Pennsylvania Medicaid Expansion to Increase Burden on Taxpayers

Published June 11, 2013

Taxpayers will be on the hook for additional costs if Pennsylvania decides to expand Medicaid in accordance with the federal health care law, but those additional tax dollars will flow from the federal government, not from the state, for the first few years—provided the federal government doesn’t change the treatment of an important state tax and keeps its funding promises, both of which remain in doubt as implementation time approaches.

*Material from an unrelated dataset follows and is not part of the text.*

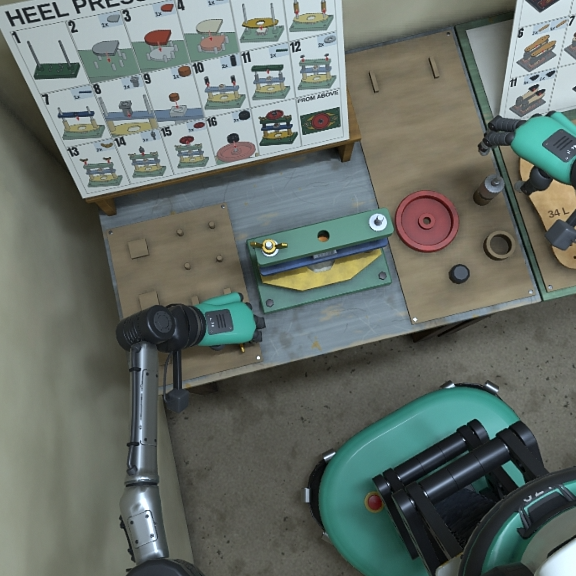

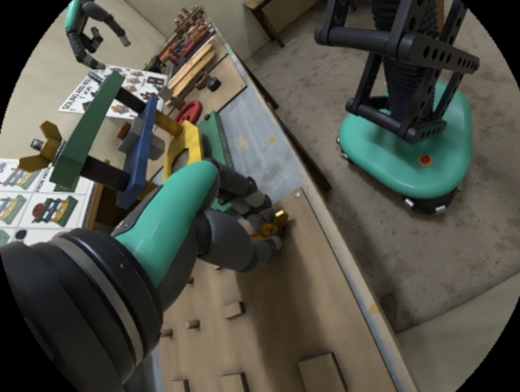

A new report from Pennsylvania’s Independent Fiscal Office—a nonpartisan number-crunching agency that serves as the state’s version of the Congressional Budget Office—says Pennsylvania would save about $220 million annually over the first eight years of the expansion, which would begin in 2014.  Most of those savings would be concentrated in the first three years, according to the analysis.

Federal spending on Pennsylvania would increase by about $3.2 billion over the same period.

“Most of the Commonwealth’s savings under expansion would be generated by transferring individuals currently served by General Assistance to the federally funded Medicaid program,” said Matt Knittel, executive director of the Independent Fiscal Office.

Under the provisions of the federal health care reform law, Medicaid coverage will be expanded to 133 percent of the federal poverty level from the current ceiling of 100 percent, beginning in 2014. In June 2012, the U.S. Supreme Court ruled states could reject the expansion without losing current funding. Only 22 states have accepted the expansion so far, and Pennsylvania Gov, Tom Corbett has been undecided on the issue.

Shifts Bill to Federal Taxpayers

The IFO report projects Medicaid expansion will provide health insurance coverage to 440,000 individuals, with about half of those being previously uninsured and the other half currently insured with private or employer-funded plans. The federal government will cover 100 percent of the costs for those newly eligible for Medicaid during the first three years of the expansion, with declining levels of subsidies in future years.

Pennsylvania Senate Democrats, who requested the IFO analysis, said the report proved the Medicaid expansion would be good for the state’s bottom line.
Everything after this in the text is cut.